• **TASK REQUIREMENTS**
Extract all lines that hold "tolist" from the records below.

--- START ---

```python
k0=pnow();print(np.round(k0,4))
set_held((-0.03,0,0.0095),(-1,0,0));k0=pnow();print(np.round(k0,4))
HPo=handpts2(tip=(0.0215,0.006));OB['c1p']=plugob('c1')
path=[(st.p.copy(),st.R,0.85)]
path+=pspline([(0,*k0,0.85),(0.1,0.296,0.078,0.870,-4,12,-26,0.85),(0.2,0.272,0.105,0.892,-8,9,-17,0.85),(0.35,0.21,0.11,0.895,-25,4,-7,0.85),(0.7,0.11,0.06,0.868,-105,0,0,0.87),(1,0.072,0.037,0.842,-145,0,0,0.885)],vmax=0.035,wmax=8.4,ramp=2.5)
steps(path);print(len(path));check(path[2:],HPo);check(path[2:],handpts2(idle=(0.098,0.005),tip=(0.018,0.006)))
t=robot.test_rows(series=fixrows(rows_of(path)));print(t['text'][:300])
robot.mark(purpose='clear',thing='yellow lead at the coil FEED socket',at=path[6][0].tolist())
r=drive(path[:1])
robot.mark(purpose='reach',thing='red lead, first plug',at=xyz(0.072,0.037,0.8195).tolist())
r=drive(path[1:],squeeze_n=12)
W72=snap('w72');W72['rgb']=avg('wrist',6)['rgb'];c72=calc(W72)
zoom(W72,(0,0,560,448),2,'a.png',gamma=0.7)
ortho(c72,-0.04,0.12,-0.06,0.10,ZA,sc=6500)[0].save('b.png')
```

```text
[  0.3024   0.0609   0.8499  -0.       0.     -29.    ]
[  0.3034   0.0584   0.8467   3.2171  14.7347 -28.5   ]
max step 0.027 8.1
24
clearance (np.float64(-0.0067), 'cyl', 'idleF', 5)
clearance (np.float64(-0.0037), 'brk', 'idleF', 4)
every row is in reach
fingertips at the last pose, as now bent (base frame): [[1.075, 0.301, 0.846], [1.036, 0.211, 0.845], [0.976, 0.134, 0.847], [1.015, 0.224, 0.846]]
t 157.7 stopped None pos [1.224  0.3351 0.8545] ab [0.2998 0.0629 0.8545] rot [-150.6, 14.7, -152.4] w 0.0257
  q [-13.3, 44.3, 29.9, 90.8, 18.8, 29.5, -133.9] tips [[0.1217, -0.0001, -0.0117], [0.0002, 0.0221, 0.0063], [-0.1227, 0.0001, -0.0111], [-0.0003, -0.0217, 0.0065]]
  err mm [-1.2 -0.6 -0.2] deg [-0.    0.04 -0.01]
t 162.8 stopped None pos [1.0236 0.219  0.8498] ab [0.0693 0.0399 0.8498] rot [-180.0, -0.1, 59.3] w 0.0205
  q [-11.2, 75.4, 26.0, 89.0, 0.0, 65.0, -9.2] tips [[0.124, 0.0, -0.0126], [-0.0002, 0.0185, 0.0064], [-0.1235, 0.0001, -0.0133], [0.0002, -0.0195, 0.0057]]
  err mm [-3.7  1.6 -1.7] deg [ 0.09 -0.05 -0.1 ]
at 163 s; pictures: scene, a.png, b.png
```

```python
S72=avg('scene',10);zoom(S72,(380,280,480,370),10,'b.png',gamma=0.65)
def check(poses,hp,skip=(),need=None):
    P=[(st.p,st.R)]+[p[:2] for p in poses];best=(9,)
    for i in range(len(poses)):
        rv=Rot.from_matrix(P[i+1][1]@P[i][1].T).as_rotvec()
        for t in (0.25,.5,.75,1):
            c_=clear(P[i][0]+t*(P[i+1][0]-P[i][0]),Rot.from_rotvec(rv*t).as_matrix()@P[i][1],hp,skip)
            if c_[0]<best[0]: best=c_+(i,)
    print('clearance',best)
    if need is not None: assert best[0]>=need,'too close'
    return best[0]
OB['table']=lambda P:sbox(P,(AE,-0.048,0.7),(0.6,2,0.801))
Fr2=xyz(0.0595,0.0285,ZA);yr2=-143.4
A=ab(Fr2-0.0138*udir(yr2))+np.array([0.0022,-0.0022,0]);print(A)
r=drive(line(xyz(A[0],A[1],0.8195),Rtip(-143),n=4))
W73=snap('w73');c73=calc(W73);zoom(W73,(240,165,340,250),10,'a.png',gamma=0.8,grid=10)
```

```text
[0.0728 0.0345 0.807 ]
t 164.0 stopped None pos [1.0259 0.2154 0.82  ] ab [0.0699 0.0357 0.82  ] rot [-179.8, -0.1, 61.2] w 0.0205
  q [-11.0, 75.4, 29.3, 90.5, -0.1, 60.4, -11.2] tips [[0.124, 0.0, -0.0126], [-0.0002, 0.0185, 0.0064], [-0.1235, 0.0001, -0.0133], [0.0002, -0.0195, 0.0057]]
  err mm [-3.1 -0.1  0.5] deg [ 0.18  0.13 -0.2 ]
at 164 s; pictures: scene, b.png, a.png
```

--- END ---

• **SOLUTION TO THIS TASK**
robot.mark(purpose='clear',thing='yellow lead at the coil FEED socket',at=path[6][0].tolist())
robot.mark(purpose='reach',thing='red lead, first plug',at=xyz(0.072,0.037,0.8195).tolist())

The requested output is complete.